Unwilling to face the night so soon, and lost in thought, Morrison stared blankly at the scrolls hanging on either side of the empty stage. Once the play is done, the tragedy, the comedy, the fallings-apart and comings-together all vanish like a dream. Eventually he stood. Pulling his collar up and stuffing his hands deep into his pockets, he began the walk home. Fresh snow fell, creating a new landscape of jade and silver, covering up his footsteps.

  In Which, By Way of Afterword, We Note That

  It Is True That…

  With half a million combatants on either side, the Russo-Japanese War escalated into the largest-scale conflict the world had ever seen. Despite the initial efforts of the Japanese to restrict access to the front, it also become the most widely reported war in history to that point. In fact, as James once wrote to Morrison, some Japanese generals grew so fond of the coverage that they would delay the start of a battle if the correspondents had not yet arrived. Almost no one ever referred to it any more as Morrison’s War.

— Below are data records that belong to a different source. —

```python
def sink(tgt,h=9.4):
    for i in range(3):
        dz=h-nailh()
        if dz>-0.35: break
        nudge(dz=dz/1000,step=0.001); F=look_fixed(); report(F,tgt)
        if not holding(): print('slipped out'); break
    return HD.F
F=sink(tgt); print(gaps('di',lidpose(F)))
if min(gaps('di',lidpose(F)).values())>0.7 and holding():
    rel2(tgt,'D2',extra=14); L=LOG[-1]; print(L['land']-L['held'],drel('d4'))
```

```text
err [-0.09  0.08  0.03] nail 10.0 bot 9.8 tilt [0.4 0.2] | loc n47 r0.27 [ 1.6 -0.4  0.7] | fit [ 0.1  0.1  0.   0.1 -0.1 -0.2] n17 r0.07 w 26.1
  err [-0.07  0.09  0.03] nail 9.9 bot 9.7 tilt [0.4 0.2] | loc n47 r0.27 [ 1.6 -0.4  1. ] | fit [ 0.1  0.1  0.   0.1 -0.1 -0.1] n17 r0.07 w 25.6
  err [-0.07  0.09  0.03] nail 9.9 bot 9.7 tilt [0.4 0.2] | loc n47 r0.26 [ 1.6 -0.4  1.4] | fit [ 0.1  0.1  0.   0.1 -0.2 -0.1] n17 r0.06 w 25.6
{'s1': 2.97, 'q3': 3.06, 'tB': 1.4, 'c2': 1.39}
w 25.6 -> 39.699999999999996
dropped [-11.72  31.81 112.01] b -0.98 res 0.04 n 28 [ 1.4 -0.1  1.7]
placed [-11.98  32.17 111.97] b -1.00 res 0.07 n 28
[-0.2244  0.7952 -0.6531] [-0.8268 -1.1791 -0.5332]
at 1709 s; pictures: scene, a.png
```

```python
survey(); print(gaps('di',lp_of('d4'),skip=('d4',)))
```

  Port Arthur fell to the Japanese on 2 January 1905. The war itself didn’t conclude until September that year, with the signing of the Treaty of Portsmouth. Morrison travelled to New Hampshire for the negotiations and US President Theodore Roosevelt won a Nobel Prize for his role in mediating the peace. By then, each side had suffered hundreds of thousands of casualties. The fighting flattened more than two hundred Chinese villages and left nearly three thousand hectares of fields trampled. Thousands of Chinese perished and countless others lost their homes and livelihoods.